Member of the Tamil Nadu Legislative Assembly
- In office 11 May 2006 – 20 May 2016
- Preceded by: J. Anbazhagan
- Succeeded by: Sathyanarayan
- Constituency: Theagaraya Nagar

Personal details
- Born: 15 June 1961 (age 65) Orathanadu, Madras State, India
- Party: Tamilaga Vettri Kazhagam
- Other political affiliations: Dravida Munnetra Kazhagam (2019-2026); Amma Makkal Munnetra Kazhagam (2018-2019); All India Anna Dravida Munnetra Kazhagam (Until 2017);
- Children: 2

= V. P. Kalairajan =

Indian politician

V. P. Kalairajan (born 15 June 1961) is an Indian politician and was a member of the 13th and 14th Tamil Nadu Legislative Assemblies from the Theagaraya Nagar constituency in Chennai district. He represented the All India Anna Dravida Munnetra Kazhagam (AIADMK) party.
Now, he is a member of DMK.

Kalairajan won the Theagaraya Nagar constituency as an AIADMK candidate in the 2006 and 2011 state assembly elections.

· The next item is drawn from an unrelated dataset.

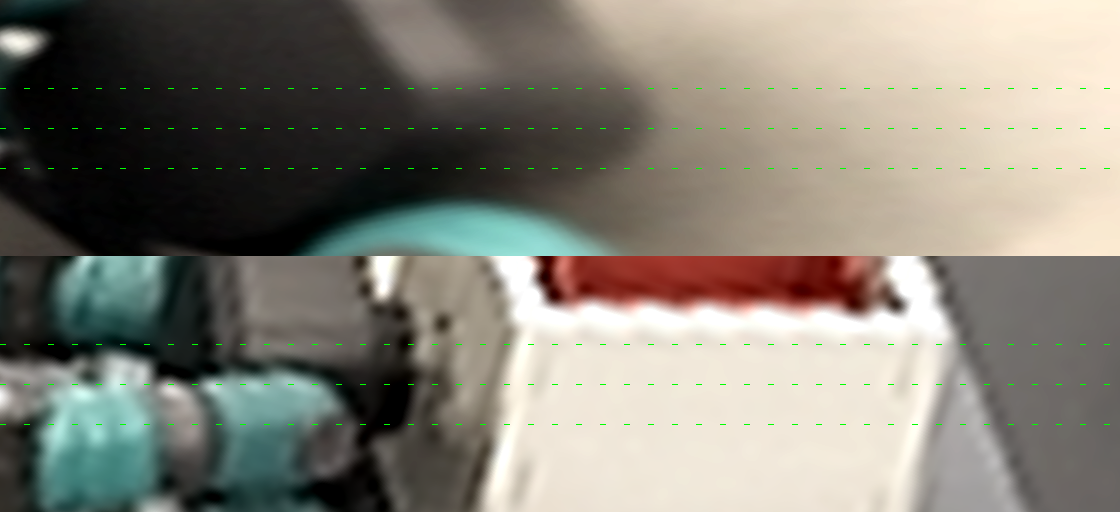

The elections of 2016 resulted in Kalairajan's constituency being won by B. Sathyanarayanan of the AIADMK. He was one of thirteen AIADMK MLAs in the Greater Chennai area who were deselected by the party, apparently in an attempt to thwart a potential anti-incumbency backlash from the electorate following the recent flooding. It was felt that fresh faces would put some distance between the past and the present.

As of December 2016, Kalairajan was AIADMK district secretary for South Chennai (North) unit, a position from which he had been removed by Jayalalithaa, the then Chief Minister, in October 2015. Following the death of Jayalalitha in December 2016, he supported the move to have V. K. Sasikala installed as Chief Minister in place of O. Paneerselvam.

== Personal life ==
Kalairajan was born on 15 June 1961 in Orathanadu. He has MA and BL degrees, has worked as an advocate and is married with two children.